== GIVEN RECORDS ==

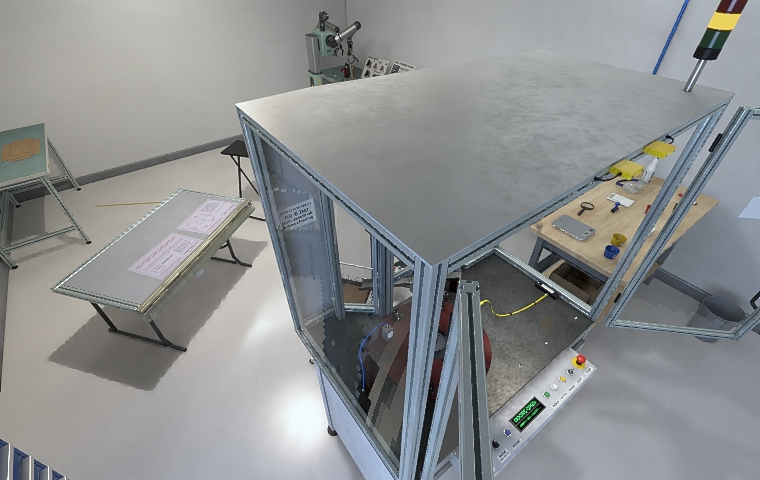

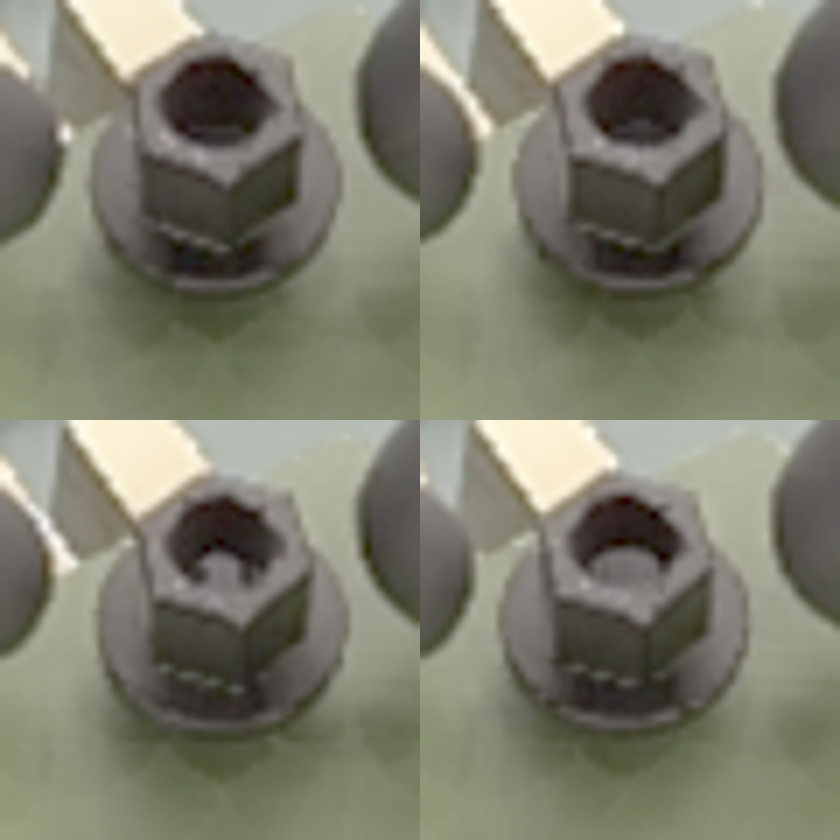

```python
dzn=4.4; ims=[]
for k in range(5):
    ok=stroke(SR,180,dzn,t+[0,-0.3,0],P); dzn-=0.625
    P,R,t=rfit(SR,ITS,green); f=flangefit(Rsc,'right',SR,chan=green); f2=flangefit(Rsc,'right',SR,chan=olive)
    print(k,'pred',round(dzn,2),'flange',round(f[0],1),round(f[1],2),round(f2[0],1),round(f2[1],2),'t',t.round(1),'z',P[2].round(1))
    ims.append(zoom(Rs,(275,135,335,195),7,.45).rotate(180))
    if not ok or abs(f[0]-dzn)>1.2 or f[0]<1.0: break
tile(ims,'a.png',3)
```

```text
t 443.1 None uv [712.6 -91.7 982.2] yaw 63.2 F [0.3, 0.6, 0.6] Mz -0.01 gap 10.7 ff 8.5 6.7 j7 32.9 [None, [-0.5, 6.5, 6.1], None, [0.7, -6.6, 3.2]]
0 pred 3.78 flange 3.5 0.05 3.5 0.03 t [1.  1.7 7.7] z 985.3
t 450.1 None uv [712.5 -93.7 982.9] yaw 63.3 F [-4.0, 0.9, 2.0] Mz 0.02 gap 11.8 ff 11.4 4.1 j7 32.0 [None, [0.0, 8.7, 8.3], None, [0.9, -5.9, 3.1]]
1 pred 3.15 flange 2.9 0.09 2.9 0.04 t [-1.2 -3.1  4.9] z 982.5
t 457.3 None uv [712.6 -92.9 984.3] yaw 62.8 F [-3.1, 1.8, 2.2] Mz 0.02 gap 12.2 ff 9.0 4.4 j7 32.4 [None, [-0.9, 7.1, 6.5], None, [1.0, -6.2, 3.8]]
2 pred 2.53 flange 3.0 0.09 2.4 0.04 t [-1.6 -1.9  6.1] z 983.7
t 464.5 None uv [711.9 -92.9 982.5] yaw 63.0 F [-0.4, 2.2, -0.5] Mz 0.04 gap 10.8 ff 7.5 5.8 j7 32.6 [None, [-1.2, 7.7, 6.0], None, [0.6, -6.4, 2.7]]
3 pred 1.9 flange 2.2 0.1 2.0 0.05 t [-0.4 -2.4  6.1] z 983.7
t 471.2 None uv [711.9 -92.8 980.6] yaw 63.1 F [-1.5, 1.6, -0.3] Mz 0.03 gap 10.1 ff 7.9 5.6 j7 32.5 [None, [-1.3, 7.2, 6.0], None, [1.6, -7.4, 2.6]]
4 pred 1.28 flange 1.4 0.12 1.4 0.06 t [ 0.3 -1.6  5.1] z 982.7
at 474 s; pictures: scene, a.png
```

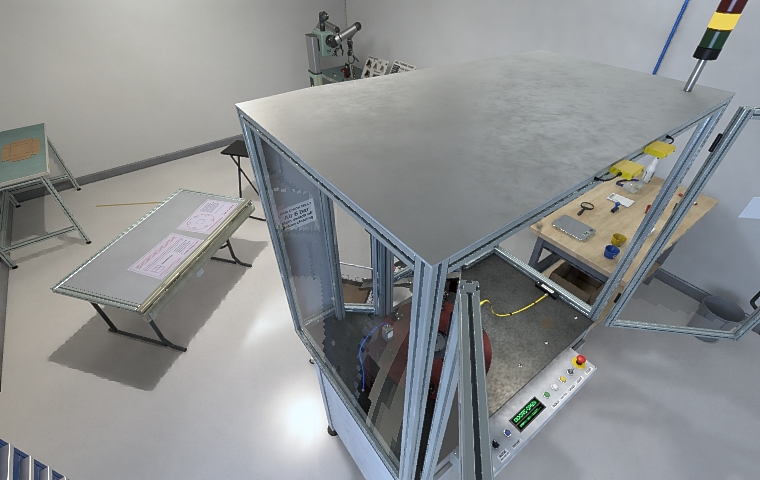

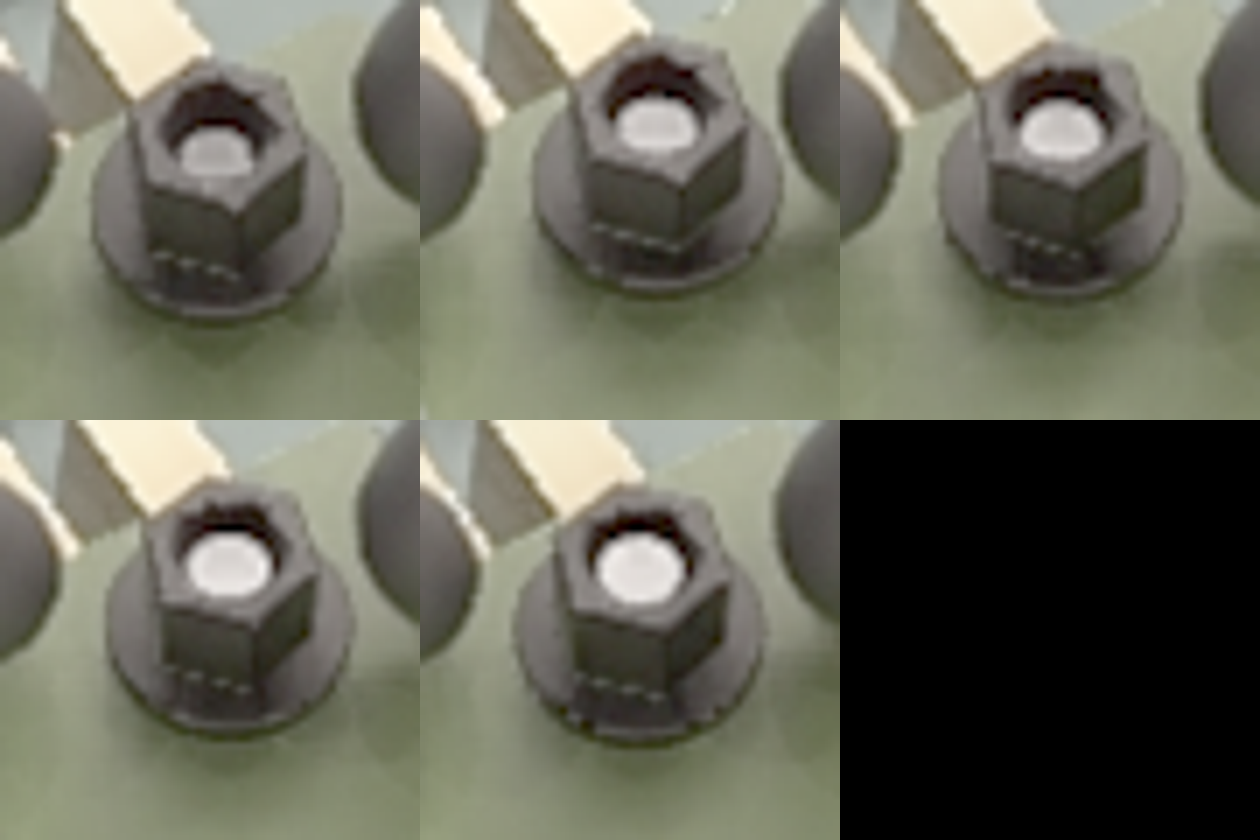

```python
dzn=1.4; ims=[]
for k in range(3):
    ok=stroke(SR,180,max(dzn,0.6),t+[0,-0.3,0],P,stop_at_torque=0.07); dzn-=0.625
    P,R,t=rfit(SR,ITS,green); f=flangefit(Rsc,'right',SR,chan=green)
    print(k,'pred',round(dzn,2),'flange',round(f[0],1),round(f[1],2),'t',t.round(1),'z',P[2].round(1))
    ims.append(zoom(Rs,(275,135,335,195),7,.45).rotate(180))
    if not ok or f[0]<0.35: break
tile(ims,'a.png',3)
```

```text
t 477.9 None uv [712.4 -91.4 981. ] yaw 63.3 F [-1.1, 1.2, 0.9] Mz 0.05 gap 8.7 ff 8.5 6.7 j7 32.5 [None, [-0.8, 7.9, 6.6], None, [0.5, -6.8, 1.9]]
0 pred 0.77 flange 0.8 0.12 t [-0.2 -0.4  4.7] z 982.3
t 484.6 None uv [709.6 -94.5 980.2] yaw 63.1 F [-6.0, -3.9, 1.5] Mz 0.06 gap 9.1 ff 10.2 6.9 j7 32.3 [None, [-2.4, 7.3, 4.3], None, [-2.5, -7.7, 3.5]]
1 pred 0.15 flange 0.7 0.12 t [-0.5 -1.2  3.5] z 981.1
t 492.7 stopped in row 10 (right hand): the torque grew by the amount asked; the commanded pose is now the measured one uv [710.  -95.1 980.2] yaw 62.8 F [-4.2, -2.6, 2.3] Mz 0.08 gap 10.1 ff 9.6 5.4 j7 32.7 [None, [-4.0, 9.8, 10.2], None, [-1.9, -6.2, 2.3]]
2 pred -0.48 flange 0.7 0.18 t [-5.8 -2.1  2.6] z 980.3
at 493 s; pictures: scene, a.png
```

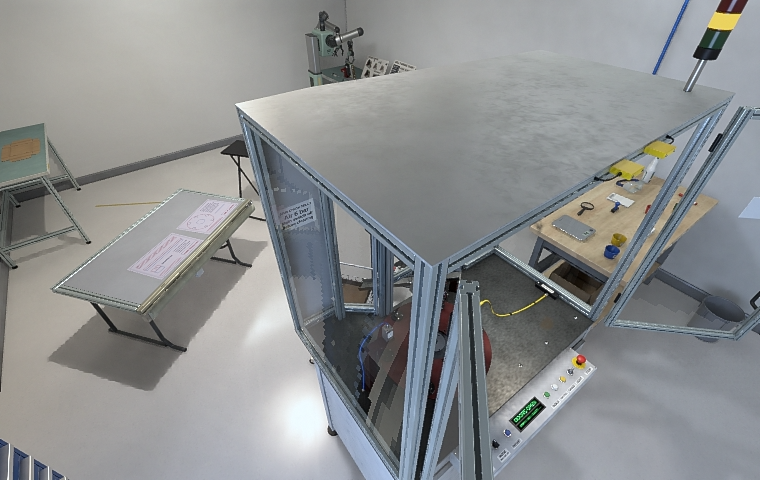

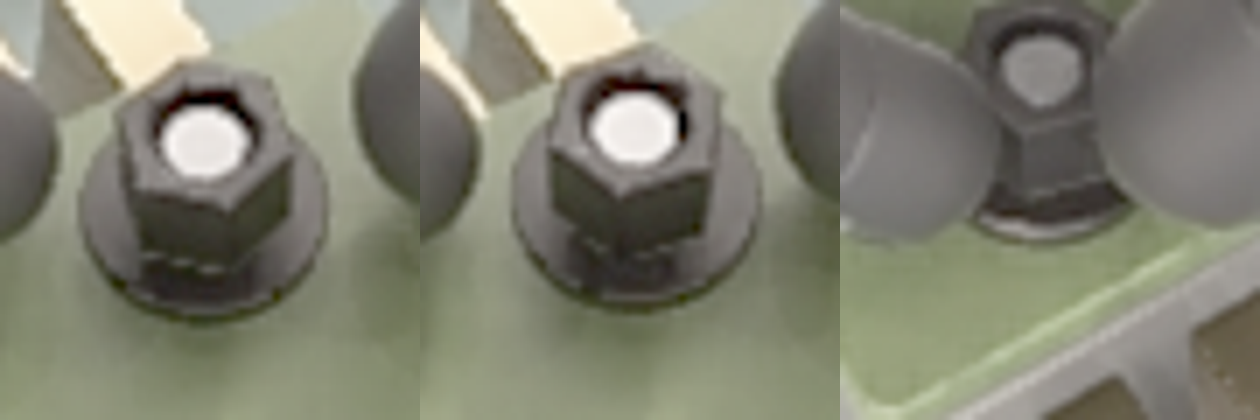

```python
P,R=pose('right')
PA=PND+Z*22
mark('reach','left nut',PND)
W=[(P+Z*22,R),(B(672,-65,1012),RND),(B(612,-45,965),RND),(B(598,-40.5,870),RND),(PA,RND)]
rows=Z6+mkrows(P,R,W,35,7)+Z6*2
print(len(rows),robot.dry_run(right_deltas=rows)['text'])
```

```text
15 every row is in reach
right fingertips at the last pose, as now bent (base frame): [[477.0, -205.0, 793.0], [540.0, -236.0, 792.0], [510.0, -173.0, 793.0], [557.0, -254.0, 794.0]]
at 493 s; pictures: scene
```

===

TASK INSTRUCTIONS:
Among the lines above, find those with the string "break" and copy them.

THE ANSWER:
    if not ok or abs(f[0]-dzn)>1.2 or f[0]<1.0: break
    if not ok or f[0]<0.35: break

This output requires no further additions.